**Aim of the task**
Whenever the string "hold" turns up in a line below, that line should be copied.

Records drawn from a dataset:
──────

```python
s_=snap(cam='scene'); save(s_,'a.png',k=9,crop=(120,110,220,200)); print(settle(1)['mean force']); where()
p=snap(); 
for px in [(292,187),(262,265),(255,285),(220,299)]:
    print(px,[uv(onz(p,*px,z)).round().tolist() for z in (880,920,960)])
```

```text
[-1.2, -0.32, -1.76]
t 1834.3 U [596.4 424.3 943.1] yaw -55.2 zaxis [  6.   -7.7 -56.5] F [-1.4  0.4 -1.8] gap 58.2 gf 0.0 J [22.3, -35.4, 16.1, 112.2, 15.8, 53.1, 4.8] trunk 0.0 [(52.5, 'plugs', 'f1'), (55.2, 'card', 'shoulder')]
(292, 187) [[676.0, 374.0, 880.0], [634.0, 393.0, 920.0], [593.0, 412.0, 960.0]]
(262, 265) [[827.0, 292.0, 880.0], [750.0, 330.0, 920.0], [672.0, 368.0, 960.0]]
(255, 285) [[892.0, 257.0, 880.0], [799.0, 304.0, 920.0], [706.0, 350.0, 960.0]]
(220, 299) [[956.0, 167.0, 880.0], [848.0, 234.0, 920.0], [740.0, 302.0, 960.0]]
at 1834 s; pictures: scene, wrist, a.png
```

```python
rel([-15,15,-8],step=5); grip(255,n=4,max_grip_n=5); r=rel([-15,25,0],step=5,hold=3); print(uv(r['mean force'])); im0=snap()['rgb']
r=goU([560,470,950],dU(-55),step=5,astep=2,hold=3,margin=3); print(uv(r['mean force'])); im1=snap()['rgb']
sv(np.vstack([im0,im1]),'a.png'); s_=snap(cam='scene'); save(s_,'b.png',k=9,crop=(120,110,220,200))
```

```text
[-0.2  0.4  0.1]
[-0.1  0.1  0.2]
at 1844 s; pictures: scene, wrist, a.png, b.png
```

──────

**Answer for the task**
rel([-15,15,-8],step=5); grip(255,n=4,max_grip_n=5); r=rel([-15,25,0],step=5,hold=3); print(uv(r['mean force'])); im0=snap()['rgb']
r=goU([560,470,950],dU(-55),step=5,astep=2,hold=3,margin=3); print(uv(r['mean force'])); im1=snap()['rgb']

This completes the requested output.